FIG. 4 is a schematic diagram showing a principle configuration of a temperature measuring device according to the second aspect of the present invention.

5 is a circuit diagram of a rotary transformer in the measuring device of FIG.

FIG. 6 is an elevational view of a main part of a machine tool showing an embodiment of the temperature measuring device according to the first aspect of the present invention.

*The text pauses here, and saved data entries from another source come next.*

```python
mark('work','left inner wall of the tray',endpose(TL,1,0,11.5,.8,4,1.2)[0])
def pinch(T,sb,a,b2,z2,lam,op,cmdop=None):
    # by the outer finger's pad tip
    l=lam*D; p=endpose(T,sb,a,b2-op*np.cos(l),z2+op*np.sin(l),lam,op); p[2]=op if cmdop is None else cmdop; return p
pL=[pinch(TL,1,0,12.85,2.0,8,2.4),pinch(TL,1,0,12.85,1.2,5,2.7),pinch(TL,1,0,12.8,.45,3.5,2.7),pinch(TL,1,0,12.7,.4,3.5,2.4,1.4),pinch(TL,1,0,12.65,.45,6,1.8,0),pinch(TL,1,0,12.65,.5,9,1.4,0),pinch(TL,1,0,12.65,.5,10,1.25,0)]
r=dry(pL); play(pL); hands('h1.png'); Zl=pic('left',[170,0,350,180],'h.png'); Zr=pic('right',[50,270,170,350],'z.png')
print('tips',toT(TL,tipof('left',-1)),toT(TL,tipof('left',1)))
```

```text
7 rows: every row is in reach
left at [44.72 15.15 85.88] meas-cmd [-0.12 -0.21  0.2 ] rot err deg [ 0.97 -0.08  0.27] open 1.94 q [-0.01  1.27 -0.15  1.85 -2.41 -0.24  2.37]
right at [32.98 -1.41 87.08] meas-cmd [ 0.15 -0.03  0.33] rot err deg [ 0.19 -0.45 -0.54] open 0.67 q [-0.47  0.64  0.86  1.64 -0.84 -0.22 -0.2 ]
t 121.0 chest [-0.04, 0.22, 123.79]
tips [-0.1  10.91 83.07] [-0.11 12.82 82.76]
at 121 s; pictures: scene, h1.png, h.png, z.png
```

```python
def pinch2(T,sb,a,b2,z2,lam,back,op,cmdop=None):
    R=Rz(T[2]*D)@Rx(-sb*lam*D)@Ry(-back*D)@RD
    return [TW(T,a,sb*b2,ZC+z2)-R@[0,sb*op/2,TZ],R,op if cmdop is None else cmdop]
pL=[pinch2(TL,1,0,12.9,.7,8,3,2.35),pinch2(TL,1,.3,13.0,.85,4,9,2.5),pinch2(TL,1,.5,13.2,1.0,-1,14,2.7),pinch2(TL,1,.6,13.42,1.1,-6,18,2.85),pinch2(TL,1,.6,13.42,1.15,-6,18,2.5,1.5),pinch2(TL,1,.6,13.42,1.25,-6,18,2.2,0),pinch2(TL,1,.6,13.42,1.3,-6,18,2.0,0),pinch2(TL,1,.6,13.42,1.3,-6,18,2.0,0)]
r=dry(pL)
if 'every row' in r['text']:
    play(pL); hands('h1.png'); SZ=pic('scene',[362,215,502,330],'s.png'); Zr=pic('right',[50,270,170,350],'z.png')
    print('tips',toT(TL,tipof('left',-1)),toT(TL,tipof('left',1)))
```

FIG. 7 is an elevational view of a main part of a machine tool, showing an embodiment of a temperature measuring device according to the invention of claim 2;

FIG. 8 is a perspective view illustrating the structure of a rotary transformer.

[Explanation of symbols]

1. Housing (fixed part), 2. Spindle (rotating body),
3 ··· Bearing, 9 ··· AC power source, 11, 21 ··· primary coil, 12, 22 ··· secondary coil, 13, 23 ··· rotary transformer, 14, 24 ··· conducting wire, 15, 25 ··· resistance vessel,
16, 26 ··· ammeter, 17 · · · temperature calculating means.

Claims (2)

[Claims] An apparatus for measuring a temperature of a rotating body rotatably supported by a fixed part, comprising: a primary coil disposed on the fixed part; and a secondary coil disposed on the rotating body.
A rotary transformer having a secondary coil; a power supply connected to the primary coil; current detecting means for detecting a current flowing through the primary coil; and a secondary coil connected to the rotating body near the part to be measured A temperature measuring device for a rotating body, comprising: a resistor having a specified specific temperature characteristic; and temperature calculating means for calculating a temperature of the rotating body based on an output of the current detecting means. 2. An apparatus for measuring the temperature of a rotating body rotatably supported by a fixed part, comprising: a primary coil disposed on the fixed part;
A first rotary transformer having a secondary coil, a primary coil disposed on a fixed part, and a secondary transformer disposed on a rotating body.
A second rotary transformer having a secondary coil; a power supply connected to the primary coils of the first and second rotary transformers; and a first current detecting means for detecting a current flowing through the primary coil of the first rotary transformer. A second current detecting means for detecting a current flowing through the primary coil of the second rotary transformer; and a specific temperature characteristic connected to the secondary coil of the first rotary transformer and arranged on the rotating body near the part to be measured. A second resistor having a known temperature characteristic and connected to a secondary coil of a second rotary transformer and disposed on a rotating body near a portion to be measured; and a first and a second current detecting means. A temperature calculating means for correcting a temperature characteristic of the first rotary transformer based on the output of the first rotary transformer and calculating a temperature of the rotary body.